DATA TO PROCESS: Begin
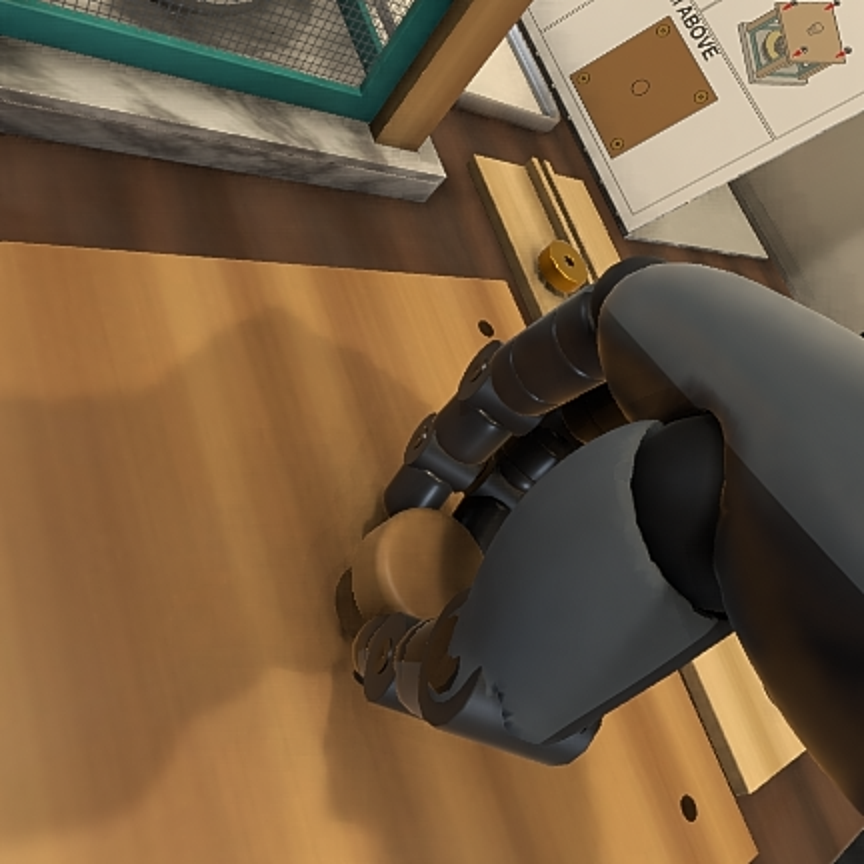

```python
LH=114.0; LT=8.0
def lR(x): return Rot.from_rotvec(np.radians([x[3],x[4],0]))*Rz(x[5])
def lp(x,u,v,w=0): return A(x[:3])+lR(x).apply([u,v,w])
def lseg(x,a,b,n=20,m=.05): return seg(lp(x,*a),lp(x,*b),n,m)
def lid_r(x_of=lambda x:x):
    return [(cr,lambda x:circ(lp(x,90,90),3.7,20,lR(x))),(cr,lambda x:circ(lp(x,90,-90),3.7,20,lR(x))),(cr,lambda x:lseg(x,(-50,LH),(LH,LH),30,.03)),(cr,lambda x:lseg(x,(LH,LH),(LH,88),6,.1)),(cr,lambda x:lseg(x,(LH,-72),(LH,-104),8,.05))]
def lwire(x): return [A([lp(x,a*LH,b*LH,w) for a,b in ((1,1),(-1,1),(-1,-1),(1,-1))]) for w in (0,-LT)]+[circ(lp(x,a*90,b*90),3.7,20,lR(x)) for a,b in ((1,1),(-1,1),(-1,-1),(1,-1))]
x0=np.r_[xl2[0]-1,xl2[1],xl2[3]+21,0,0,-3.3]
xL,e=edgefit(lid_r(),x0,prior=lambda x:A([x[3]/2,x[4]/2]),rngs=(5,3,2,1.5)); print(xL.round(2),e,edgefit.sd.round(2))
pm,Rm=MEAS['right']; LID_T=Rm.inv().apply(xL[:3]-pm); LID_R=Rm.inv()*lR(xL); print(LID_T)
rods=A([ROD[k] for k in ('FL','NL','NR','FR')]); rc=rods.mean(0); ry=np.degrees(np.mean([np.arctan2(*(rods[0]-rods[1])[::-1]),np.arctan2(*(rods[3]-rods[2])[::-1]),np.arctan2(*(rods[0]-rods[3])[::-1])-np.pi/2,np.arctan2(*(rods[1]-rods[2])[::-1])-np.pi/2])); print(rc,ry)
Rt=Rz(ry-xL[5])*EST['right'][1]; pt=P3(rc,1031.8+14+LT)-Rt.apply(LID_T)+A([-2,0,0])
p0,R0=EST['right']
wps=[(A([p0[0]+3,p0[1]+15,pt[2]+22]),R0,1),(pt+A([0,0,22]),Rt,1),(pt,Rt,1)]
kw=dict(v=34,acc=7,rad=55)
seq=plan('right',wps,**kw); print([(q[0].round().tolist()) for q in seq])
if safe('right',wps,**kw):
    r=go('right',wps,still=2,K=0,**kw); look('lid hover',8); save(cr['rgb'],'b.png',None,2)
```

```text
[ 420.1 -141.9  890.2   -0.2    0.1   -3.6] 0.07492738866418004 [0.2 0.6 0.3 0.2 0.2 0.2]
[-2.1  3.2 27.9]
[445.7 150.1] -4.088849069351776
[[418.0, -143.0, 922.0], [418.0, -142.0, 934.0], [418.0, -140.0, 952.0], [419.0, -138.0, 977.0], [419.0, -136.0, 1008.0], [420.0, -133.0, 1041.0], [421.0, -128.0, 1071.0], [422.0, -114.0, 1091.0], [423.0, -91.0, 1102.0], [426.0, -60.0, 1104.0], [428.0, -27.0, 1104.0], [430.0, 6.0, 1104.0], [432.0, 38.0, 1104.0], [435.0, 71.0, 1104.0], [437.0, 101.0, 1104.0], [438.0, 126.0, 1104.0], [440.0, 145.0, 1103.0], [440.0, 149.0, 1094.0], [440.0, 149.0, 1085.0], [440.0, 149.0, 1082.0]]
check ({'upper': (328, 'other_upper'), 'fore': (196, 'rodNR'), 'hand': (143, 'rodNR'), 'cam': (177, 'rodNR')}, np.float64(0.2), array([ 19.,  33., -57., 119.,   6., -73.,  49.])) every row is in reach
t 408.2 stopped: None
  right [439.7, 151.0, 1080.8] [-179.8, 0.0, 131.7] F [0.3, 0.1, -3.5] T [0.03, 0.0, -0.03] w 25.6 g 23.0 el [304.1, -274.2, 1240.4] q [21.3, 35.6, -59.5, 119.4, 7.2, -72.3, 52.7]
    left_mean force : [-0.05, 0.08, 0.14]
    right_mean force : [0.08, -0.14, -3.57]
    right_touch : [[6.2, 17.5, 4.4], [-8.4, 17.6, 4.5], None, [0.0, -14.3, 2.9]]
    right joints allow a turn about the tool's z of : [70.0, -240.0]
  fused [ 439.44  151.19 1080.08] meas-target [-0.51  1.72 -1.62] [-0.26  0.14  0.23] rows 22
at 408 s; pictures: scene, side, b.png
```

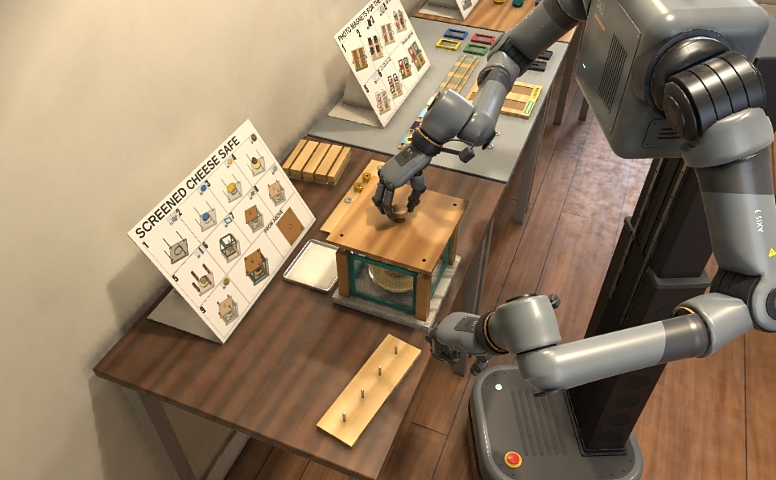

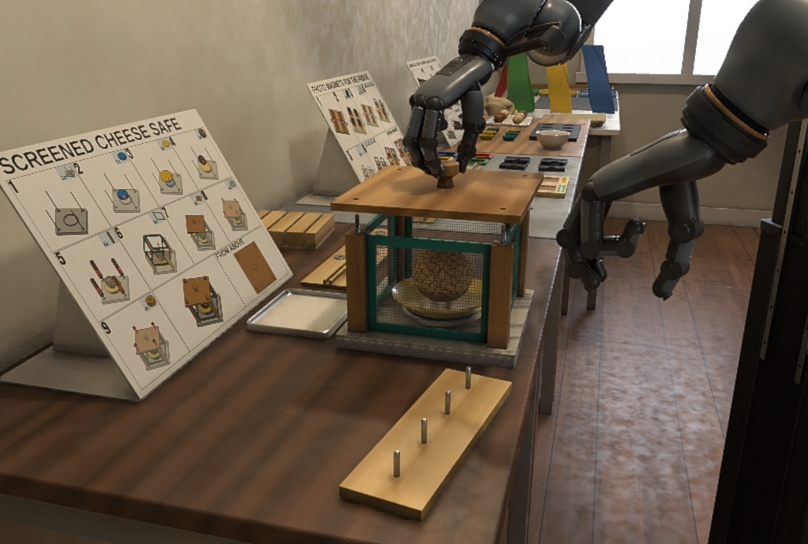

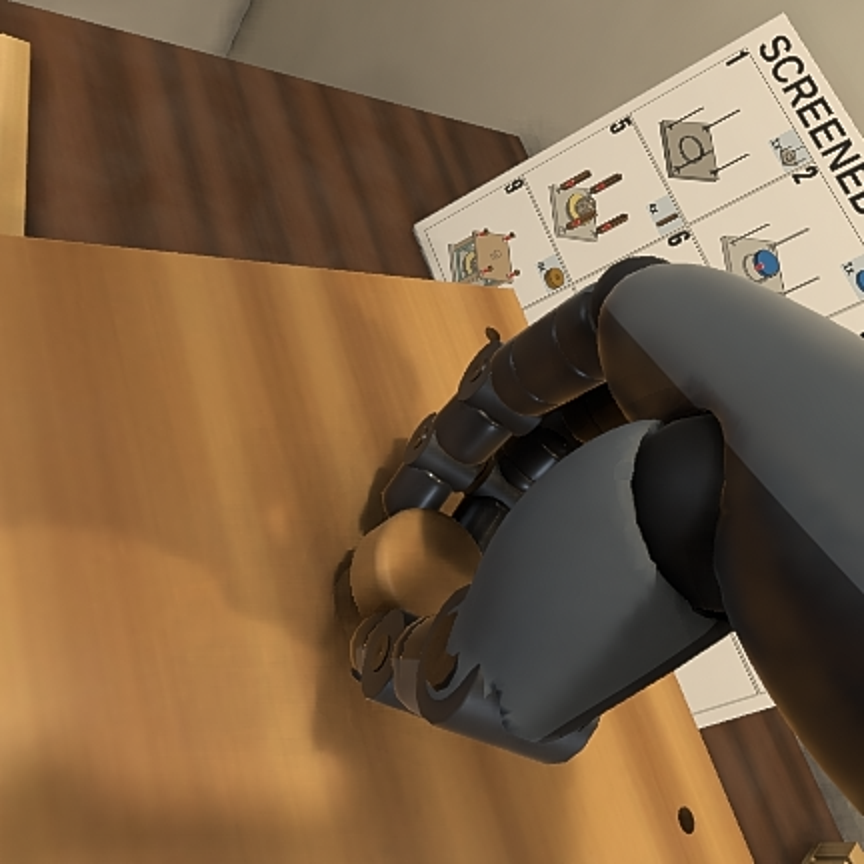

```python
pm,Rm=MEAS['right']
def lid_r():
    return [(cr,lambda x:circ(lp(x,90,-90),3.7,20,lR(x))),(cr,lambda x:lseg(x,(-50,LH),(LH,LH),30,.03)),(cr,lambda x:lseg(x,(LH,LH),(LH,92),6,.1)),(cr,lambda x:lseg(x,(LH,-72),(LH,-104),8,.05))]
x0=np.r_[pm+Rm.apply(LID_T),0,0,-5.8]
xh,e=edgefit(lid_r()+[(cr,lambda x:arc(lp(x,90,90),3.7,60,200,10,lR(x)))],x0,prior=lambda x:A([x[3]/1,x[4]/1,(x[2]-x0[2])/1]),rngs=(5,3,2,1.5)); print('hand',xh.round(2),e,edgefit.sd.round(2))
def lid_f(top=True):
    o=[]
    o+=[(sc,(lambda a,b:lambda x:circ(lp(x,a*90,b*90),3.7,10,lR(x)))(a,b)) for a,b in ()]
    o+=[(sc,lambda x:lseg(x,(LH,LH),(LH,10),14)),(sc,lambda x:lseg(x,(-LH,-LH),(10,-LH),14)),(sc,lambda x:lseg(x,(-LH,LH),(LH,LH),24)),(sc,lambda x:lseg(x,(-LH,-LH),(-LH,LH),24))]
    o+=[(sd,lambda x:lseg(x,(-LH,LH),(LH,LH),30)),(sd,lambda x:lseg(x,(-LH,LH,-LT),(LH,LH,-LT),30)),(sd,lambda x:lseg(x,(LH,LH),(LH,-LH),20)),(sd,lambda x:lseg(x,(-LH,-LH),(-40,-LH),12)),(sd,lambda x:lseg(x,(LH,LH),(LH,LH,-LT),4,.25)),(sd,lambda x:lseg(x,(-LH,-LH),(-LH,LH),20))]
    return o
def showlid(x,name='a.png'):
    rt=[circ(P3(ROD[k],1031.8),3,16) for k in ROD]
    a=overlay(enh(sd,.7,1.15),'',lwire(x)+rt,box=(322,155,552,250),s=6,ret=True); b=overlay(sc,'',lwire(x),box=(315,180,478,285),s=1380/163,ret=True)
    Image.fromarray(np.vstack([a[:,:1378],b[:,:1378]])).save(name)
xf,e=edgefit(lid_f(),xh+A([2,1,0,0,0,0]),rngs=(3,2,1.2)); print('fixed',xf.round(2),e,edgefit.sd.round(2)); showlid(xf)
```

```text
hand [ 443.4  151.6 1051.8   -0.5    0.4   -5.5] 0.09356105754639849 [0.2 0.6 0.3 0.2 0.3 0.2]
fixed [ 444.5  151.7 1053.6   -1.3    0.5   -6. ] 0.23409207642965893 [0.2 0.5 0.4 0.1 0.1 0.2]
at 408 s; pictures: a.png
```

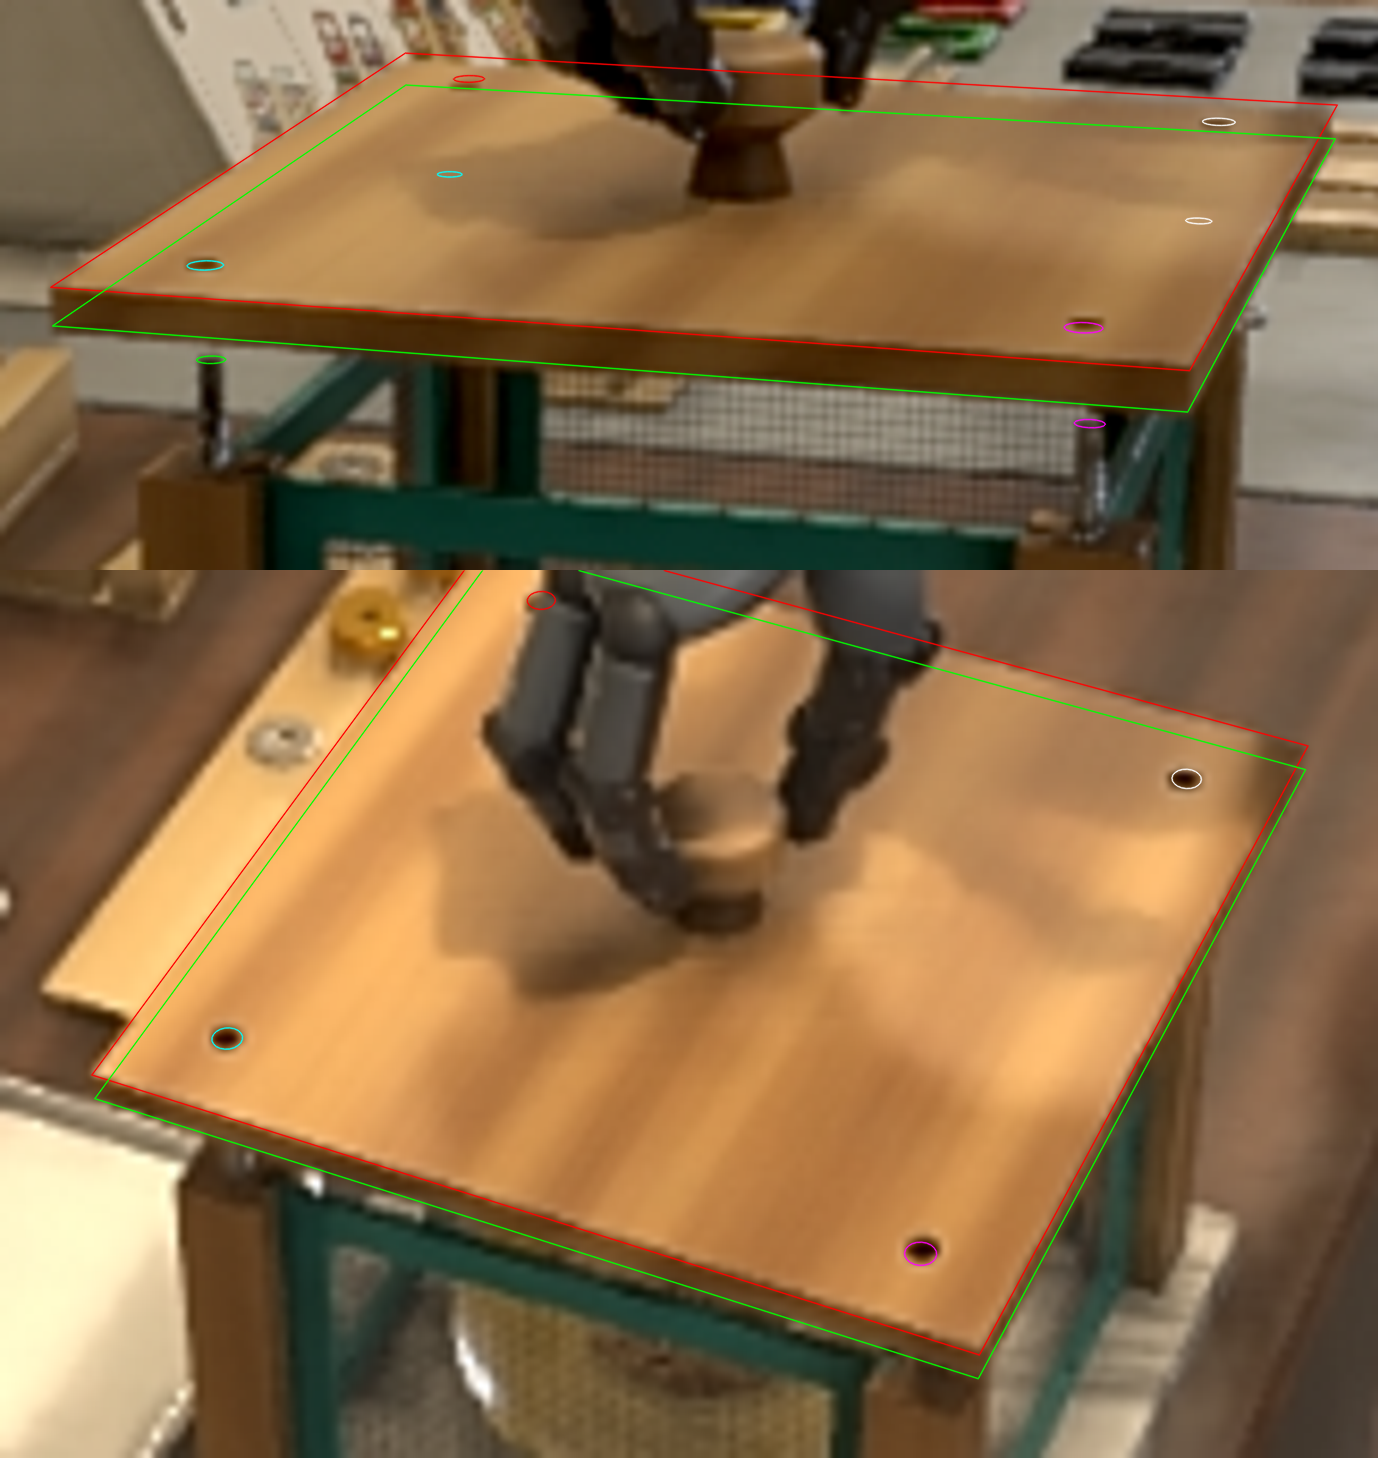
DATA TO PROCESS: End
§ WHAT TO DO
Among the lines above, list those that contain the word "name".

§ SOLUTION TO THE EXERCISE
def showlid(x,name='a.png'):
    Image.fromarray(np.vstack([a[:,:1378],b[:,:1378]])).save(name)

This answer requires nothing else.